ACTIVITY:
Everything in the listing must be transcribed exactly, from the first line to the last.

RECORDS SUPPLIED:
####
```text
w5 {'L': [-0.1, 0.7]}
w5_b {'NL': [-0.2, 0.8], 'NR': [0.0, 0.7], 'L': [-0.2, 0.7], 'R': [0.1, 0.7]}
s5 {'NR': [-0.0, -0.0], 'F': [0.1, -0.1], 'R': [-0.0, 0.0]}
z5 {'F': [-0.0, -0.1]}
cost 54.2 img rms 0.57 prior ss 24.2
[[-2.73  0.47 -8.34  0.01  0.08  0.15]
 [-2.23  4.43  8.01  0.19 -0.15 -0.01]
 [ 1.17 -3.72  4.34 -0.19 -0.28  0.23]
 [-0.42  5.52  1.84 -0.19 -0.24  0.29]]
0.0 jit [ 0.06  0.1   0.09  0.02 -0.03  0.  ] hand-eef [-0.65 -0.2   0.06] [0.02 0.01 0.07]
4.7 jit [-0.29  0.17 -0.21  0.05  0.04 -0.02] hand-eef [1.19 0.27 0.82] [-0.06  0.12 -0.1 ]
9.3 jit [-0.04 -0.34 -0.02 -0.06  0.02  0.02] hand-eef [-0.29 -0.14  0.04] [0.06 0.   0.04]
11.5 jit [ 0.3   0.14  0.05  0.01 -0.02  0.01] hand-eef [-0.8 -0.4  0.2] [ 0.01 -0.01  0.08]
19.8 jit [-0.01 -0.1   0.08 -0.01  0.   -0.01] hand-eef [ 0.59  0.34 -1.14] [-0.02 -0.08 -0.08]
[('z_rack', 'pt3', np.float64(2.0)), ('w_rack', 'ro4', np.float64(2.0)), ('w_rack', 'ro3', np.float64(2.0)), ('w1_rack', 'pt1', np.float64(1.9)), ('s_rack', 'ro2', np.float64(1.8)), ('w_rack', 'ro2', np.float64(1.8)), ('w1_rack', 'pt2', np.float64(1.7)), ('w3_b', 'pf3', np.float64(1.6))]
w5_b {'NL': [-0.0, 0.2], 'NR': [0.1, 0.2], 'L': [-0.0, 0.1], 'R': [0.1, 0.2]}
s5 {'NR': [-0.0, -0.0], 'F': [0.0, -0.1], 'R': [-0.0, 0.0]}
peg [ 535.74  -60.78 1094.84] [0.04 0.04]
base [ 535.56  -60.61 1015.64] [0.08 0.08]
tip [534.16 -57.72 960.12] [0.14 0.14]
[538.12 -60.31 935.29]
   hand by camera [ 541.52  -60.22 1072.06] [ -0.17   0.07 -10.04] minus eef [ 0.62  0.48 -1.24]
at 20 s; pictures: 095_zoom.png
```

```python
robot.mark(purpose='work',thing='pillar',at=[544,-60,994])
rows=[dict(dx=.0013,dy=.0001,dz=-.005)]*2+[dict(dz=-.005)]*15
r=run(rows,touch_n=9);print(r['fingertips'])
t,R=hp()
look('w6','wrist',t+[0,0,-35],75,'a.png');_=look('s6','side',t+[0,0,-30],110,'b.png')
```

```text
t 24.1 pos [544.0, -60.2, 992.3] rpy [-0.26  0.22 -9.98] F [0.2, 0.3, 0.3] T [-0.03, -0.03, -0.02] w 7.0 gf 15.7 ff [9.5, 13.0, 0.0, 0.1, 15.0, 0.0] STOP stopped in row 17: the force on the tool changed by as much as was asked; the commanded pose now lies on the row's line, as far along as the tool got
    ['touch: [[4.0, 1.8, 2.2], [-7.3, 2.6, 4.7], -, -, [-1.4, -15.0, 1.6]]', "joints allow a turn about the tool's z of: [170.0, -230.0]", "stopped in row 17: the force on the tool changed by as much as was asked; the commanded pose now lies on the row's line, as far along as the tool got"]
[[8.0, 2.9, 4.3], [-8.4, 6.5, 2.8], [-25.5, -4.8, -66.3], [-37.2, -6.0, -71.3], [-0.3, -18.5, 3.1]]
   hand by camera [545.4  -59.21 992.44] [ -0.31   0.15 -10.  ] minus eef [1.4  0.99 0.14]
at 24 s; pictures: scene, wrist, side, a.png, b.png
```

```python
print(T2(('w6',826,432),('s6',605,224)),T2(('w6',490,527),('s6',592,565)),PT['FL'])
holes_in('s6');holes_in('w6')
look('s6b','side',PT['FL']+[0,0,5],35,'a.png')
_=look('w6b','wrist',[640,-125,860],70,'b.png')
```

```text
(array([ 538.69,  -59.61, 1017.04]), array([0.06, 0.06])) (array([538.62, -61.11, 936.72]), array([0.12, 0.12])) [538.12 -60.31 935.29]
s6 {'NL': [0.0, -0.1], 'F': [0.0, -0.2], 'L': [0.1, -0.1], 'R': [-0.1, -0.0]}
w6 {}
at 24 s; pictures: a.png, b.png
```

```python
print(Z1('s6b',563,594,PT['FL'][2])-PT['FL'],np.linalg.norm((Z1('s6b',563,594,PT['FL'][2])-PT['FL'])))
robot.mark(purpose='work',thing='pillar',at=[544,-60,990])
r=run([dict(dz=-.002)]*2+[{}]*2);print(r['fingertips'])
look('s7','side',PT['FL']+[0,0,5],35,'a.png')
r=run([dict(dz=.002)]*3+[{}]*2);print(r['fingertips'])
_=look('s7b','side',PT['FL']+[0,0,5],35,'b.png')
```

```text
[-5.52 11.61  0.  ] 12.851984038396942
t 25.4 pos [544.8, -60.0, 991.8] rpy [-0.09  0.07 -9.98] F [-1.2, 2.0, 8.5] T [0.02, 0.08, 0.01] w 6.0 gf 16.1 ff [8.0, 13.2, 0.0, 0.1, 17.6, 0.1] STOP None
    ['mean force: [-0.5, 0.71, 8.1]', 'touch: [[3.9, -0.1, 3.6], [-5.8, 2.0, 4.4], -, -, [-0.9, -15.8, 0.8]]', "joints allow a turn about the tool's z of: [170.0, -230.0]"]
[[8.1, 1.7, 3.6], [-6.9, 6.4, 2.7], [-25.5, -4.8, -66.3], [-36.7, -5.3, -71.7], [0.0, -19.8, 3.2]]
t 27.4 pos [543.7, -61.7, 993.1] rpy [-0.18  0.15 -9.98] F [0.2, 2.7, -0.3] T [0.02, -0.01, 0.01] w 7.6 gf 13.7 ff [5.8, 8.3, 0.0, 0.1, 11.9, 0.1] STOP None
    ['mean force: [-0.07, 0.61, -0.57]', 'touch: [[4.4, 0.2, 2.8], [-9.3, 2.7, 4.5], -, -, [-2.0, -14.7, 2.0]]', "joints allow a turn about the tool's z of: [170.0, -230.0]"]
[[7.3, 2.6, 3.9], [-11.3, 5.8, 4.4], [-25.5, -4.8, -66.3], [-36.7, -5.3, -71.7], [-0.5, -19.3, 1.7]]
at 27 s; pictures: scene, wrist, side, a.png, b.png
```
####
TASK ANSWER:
```text
w5 {'L': [-0.1, 0.7]}
w5_b {'NL': [-0.2, 0.8], 'NR': [0.0, 0.7], 'L': [-0.2, 0.7], 'R': [0.1, 0.7]}
s5 {'NR': [-0.0, -0.0], 'F': [0.1, -0.1], 'R': [-0.0, 0.0]}
z5 {'F': [-0.0, -0.1]}
cost 54.2 img rms 0.57 prior ss 24.2
[[-2.73  0.47 -8.34  0.01  0.08  0.15]
 [-2.23  4.43  8.01  0.19 -0.15 -0.01]
 [ 1.17 -3.72  4.34 -0.19 -0.28  0.23]
 [-0.42  5.52  1.84 -0.19 -0.24  0.29]]
0.0 jit [ 0.06  0.1   0.09  0.02 -0.03  0.  ] hand-eef [-0.65 -0.2   0.06] [0.02 0.01 0.07]
4.7 jit [-0.29  0.17 -0.21  0.05  0.04 -0.02] hand-eef [1.19 0.27 0.82] [-0.06  0.12 -0.1 ]
9.3 jit [-0.04 -0.34 -0.02 -0.06  0.02  0.02] hand-eef [-0.29 -0.14  0.04] [0.06 0.   0.04]
11.5 jit [ 0.3   0.14  0.05  0.01 -0.02  0.01] hand-eef [-0.8 -0.4  0.2] [ 0.01 -0.01  0.08]
19.8 jit [-0.01 -0.1   0.08 -0.01  0.   -0.01] hand-eef [ 0.59  0.34 -1.14] [-0.02 -0.08 -0.08]
[('z_rack', 'pt3', np.float64(2.0)), ('w_rack', 'ro4', np.float64(2.0)), ('w_rack', 'ro3', np.float64(2.0)), ('w1_rack', 'pt1', np.float64(1.9)), ('s_rack', 'ro2', np.float64(1.8)), ('w_rack', 'ro2', np.float64(1.8)), ('w1_rack', 'pt2', np.float64(1.7)), ('w3_b', 'pf3', np.float64(1.6))]
w5_b {'NL': [-0.0, 0.2], 'NR': [0.1, 0.2], 'L': [-0.0, 0.1], 'R': [0.1, 0.2]}
s5 {'NR': [-0.0, -0.0], 'F': [0.0, -0.1], 'R': [-0.0, 0.0]}
peg [ 535.74  -60.78 1094.84] [0.04 0.04]
base [ 535.56  -60.61 1015.64] [0.08 0.08]
tip [534.16 -57.72 960.12] [0.14 0.14]
[538.12 -60.31 935.29]
   hand by camera [ 541.52  -60.22 1072.06] [ -0.17   0.07 -10.04] minus eef [ 0.62  0.48 -1.24]
at 20 s; pictures: 095_zoom.png
```

```python
robot.mark(purpose='work',thing='pillar',at=[544,-60,994])
rows=[dict(dx=.0013,dy=.0001,dz=-.005)]*2+[dict(dz=-.005)]*15
r=run(rows,touch_n=9);print(r['fingertips'])
t,R=hp()
look('w6','wrist',t+[0,0,-35],75,'a.png');_=look('s6','side',t+[0,0,-30],110,'b.png')
```

```text
t 24.1 pos [544.0, -60.2, 992.3] rpy [-0.26  0.22 -9.98] F [0.2, 0.3, 0.3] T [-0.03, -0.03, -0.02] w 7.0 gf 15.7 ff [9.5, 13.0, 0.0, 0.1, 15.0, 0.0] STOP stopped in row 17: the force on the tool changed by as much as was asked; the commanded pose now lies on the row's line, as far along as the tool got
    ['touch: [[4.0, 1.8, 2.2], [-7.3, 2.6, 4.7], -, -, [-1.4, -15.0, 1.6]]', "joints allow a turn about the tool's z of: [170.0, -230.0]", "stopped in row 17: the force on the tool changed by as much as was asked; the commanded pose now lies on the row's line, as far along as the tool got"]
[[8.0, 2.9, 4.3], [-8.4, 6.5, 2.8], [-25.5, -4.8, -66.3], [-37.2, -6.0, -71.3], [-0.3, -18.5, 3.1]]
   hand by camera [545.4  -59.21 992.44] [ -0.31   0.15 -10.  ] minus eef [1.4  0.99 0.14]
at 24 s; pictures: scene, wrist, side, a.png, b.png
```

```python
print(T2(('w6',826,432),('s6',605,224)),T2(('w6',490,527),('s6',592,565)),PT['FL'])
holes_in('s6');holes_in('w6')
look('s6b','side',PT['FL']+[0,0,5],35,'a.png')
_=look('w6b','wrist',[640,-125,860],70,'b.png')
```

```text
(array([ 538.69,  -59.61, 1017.04]), array([0.06, 0.06])) (array([538.62, -61.11, 936.72]), array([0.12, 0.12])) [538.12 -60.31 935.29]
s6 {'NL': [0.0, -0.1], 'F': [0.0, -0.2], 'L': [0.1, -0.1], 'R': [-0.1, -0.0]}
w6 {}
at 24 s; pictures: a.png, b.png
```

```python
print(Z1('s6b',563,594,PT['FL'][2])-PT['FL'],np.linalg.norm((Z1('s6b',563,594,PT['FL'][2])-PT['FL'])))
robot.mark(purpose='work',thing='pillar',at=[544,-60,990])
r=run([dict(dz=-.002)]*2+[{}]*2);print(r['fingertips'])
look('s7','side',PT['FL']+[0,0,5],35,'a.png')
r=run([dict(dz=.002)]*3+[{}]*2);print(r['fingertips'])
_=look('s7b','side',PT['FL']+[0,0,5],35,'b.png')
```

```text
[-5.52 11.61  0.  ] 12.851984038396942
t 25.4 pos [544.8, -60.0, 991.8] rpy [-0.09  0.07 -9.98] F [-1.2, 2.0, 8.5] T [0.02, 0.08, 0.01] w 6.0 gf 16.1 ff [8.0, 13.2, 0.0, 0.1, 17.6, 0.1] STOP None
    ['mean force: [-0.5, 0.71, 8.1]', 'touch: [[3.9, -0.1, 3.6], [-5.8, 2.0, 4.4], -, -, [-0.9, -15.8, 0.8]]', "joints allow a turn about the tool's z of: [170.0, -230.0]"]
[[8.1, 1.7, 3.6], [-6.9, 6.4, 2.7], [-25.5, -4.8, -66.3], [-36.7, -5.3, -71.7], [0.0, -19.8, 3.2]]
t 27.4 pos [543.7, -61.7, 993.1] rpy [-0.18  0.15 -9.98] F [0.2, 2.7, -0.3] T [0.02, -0.01, 0.01] w 7.6 gf 13.7 ff [5.8, 8.3, 0.0, 0.1, 11.9, 0.1] STOP None
    ['mean force: [-0.07, 0.61, -0.57]', 'touch: [[4.4, 0.2, 2.8], [-9.3, 2.7, 4.5], -, -, [-2.0, -14.7, 2.0]]', "joints allow a turn about the tool's z of: [170.0, -230.0]"]
[[7.3, 2.6, 3.9], [-11.3, 5.8, 4.4], [-25.5, -4.8, -66.3], [-36.7, -5.3, -71.7], [-0.5, -19.3, 1.7]]
at 27 s; pictures: scene, wrist, side, a.png, b.png
```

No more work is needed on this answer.